The sound of your bangles chime throughout time.
You are part wisdom and will, love and beauty, fault and redemption, and I hear the song of your bangles chime throughout time.
When I was young I would crawl into bed with you and rest my little head on the nook of your outstretched arm. Then something horrible happened. I believe it was puberty. My body changed and I felt awkward. I stopped cuddling, and worked my independence out through every hair colour I could think of. Green, blue, purple, black. I put a stud in my nose, and thought it was the most beautiful thing on my face. I wore second hand dresses I thought were cool. I tweaked my wardrobe a little when you mentioned one time I looked like a french maid, and refused to take me out.
When I turned 13 you bought me a bangle, because that was our Caribbean family tradition. When I was 17 I lost the bangle in the mud some time during a contact game of football. I was guilt ridden for months, and swore I’d never let myself wear one again. Then we flew to Barbados and you replaced my lost bangle with two! You said they were a lesson in self forgiveness. I wore them every day. At first I wore one on each hand, until I put my arms together behind my back on my first day at a new job. The two bangles locked together handcuffing me until a colleague set me free. I put both on one wrist and that’s when it began, that I joined your song, and our bangles chimed together throughout time.

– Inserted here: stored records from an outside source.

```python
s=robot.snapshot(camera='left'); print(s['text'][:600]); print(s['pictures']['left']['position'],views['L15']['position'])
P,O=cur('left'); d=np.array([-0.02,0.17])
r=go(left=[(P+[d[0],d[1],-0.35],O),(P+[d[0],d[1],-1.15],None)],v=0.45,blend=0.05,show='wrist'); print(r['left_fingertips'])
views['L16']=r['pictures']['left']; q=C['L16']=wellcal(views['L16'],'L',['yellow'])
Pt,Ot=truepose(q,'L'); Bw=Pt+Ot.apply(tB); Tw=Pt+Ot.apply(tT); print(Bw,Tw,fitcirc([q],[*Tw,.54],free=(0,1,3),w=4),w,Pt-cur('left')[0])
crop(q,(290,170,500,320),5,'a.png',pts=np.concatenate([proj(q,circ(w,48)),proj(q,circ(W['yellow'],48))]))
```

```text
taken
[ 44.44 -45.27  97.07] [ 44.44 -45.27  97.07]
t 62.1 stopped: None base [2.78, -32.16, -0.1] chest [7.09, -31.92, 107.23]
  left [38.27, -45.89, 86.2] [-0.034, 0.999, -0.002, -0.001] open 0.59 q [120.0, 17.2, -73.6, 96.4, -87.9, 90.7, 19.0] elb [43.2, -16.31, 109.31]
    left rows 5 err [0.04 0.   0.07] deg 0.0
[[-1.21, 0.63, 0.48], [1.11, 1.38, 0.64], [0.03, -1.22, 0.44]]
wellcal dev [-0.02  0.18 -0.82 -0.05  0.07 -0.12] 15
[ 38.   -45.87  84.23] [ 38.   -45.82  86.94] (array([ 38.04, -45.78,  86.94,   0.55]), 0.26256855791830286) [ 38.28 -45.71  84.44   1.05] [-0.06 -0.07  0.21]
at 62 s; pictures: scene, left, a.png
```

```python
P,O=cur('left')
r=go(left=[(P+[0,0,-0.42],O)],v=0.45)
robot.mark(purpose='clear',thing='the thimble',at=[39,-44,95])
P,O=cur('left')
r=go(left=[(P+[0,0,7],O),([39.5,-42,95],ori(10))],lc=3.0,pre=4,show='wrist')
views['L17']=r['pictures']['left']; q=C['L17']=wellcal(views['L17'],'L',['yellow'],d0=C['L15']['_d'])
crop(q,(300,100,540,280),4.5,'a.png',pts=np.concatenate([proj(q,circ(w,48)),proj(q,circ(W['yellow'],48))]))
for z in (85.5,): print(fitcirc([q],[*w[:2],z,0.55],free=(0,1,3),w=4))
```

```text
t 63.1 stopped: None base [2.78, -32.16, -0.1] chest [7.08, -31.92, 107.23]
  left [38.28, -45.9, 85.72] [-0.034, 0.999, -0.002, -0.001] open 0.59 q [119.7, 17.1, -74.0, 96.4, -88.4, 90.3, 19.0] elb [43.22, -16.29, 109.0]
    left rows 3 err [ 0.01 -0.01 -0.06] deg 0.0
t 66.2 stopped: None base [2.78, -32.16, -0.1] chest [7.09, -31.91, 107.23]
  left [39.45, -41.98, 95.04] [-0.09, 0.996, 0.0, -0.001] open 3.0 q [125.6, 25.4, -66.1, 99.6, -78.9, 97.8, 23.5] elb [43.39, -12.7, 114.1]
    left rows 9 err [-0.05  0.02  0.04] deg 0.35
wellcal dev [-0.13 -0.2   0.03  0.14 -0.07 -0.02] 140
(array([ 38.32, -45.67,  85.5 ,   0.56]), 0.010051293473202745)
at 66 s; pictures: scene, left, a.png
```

I grew up a little and made bigger mistakes. Your reminder of self forgiveness dangled always from my wrist. I got married, and two years later a baby was on its way. You, the woman who could faint at the sight of a loose tooth, stayed in the hospital room with me, braiding my hair, keeping my husband calm, surviving your daughter’s pain while I lay crying on the bed. All angst about the human body went out the window that day. All innocence of it was redeemed as my lovely baby girl was born. We marveled at the miracle of life and nursing. You taught me how to change a diaper, and took my angel at night so I could sleep. The cycle of cuddles began again. As I lifted my new born out of her crib my bangles chimed. I smiled knowing that the sound of these bracelets would be the sound of her mother, as your bangles had played the tune of mine.
My husband died two years later, and you moved in for two weeks. You held us together as you so often do. We celebrated my daughter’s second birthday while I wrote out a eulogy, and you formatted memorial bookmarks.
You left and I was lonely, but in the darkness of those nights, as I pulled the covers up to my chin, there was the echo of your song in the tinkling of my bangles, and I felt less alone as I cried myself to sleep.
Hope broke through the darkness, and I felt gratitude more than pain. We became survivors, and thrivers, and saw the sun poke through the rain.
You had nursed me, changed me, held my hand, then let me go. You disciplined me and loved me, and gave me room to grow. You taught me, laughed with me, and shared my pain when I cried. Then you set me free again to see the wings you gave me fly.
You are mother, you are wisdom, you mean the world to my babe. And the bangles that you gave me chirp the love song that you gave.
Every flick of my wrist, and throw of my hand, sings the song of your chime, as my bangles of forgiveness play your song throughout our time.